Sobre esa relevancia de Filali Ouali, el tribunal precisa que era una "persona a la que a largo de todo el procedimiento, incluso ya desde sus inicios, se le imputó por la Policía y por el Juzgado ser el máximo responsable y coordinador de la Red Tigris".

"La falta de presencia en el procedimiento de esta figura tan trascendental", indica el tribunal, "no ha sido ni suficientemente explicada ni aclarada".

La sentencia de la Operación Tigris concluye:
 

"Esta persona, según parece, permanece en la actualidad en Marruecos, desconociéndose su situación, aunque consta la denuncia transmitida por el Juzgado Central de Instrucción nº 5 para su persecución penal en aquel país."

Es decir, que después de rechazar que nos lo entregaran, se cursó a Marruecos orden para que lo persiguieran penalmente allí.

Filali Ouali es el tercer individuo relacionado con el 11-M al que parece que nadie quiso echar el guante. El periódico El Mundo revelaba, hace unas semanas, que uno de los huidos del 11-M, Daoud Ouhane, fue grabado por la Policía en mayo de 2004 en Santa Coloma de Gramanet, a pesar de lo cual nadie evitó que huyera de nuestro país. Libertad Digital informó hace unos días, por su parte, de que otro de los huidos del 11-M, Mohamed Afalah, estuvo en Turquía diez meses a disposición de la Policía española, sin que nadie reclamara su entrega.

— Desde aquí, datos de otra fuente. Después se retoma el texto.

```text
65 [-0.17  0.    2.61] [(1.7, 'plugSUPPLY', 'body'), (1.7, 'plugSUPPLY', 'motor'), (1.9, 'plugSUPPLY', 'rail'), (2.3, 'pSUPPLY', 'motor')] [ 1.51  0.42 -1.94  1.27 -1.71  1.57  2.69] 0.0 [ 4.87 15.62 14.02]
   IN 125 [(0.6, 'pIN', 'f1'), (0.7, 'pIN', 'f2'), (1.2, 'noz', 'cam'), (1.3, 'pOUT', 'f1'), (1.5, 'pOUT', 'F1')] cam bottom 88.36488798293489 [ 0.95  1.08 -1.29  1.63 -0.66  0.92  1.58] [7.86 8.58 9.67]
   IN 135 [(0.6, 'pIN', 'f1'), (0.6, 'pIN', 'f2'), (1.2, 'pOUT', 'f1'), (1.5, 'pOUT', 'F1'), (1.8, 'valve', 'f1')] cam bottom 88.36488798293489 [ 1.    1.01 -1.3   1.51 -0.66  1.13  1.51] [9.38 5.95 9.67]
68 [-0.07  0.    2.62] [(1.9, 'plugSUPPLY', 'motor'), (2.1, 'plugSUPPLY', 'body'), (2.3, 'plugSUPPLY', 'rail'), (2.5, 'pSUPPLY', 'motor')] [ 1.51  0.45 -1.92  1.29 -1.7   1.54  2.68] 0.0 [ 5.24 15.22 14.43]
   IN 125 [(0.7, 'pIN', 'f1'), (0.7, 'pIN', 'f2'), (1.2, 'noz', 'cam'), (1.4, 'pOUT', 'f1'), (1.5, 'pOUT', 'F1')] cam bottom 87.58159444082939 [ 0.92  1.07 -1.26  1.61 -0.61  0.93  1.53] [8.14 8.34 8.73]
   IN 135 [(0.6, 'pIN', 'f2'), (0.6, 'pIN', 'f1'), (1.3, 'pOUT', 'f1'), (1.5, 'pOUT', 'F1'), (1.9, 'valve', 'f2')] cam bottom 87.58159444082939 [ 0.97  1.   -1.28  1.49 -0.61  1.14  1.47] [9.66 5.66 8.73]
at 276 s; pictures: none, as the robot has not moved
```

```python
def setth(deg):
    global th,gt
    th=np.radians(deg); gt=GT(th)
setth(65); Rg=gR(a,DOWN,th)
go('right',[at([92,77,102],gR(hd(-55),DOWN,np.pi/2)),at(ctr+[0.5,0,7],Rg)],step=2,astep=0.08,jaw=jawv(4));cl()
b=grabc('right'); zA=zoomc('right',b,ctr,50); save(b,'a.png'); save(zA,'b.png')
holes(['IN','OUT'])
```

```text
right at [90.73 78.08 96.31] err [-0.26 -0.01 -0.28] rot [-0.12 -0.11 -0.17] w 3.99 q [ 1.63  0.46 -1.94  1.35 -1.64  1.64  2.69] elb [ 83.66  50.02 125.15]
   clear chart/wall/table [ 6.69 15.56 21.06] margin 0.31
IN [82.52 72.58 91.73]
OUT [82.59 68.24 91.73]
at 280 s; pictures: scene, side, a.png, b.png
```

Sin embargo, hay algo en el caso de Filali Ouali que lo diferencia de los otros dos episodios: en el caso de Ouhnane, nadie le impidió huir; en el caso de Afalah, nadie reclamó su entrega. En ambos casos, por tanto, quedaría margen para pensar en una posible, aunque extremadamente improbable, explicación basada en la pura negligencia. Sin embargo, con Filali Ouali, existe constatación documental de que se rechazó la entrega a nuestro país de forma expresa.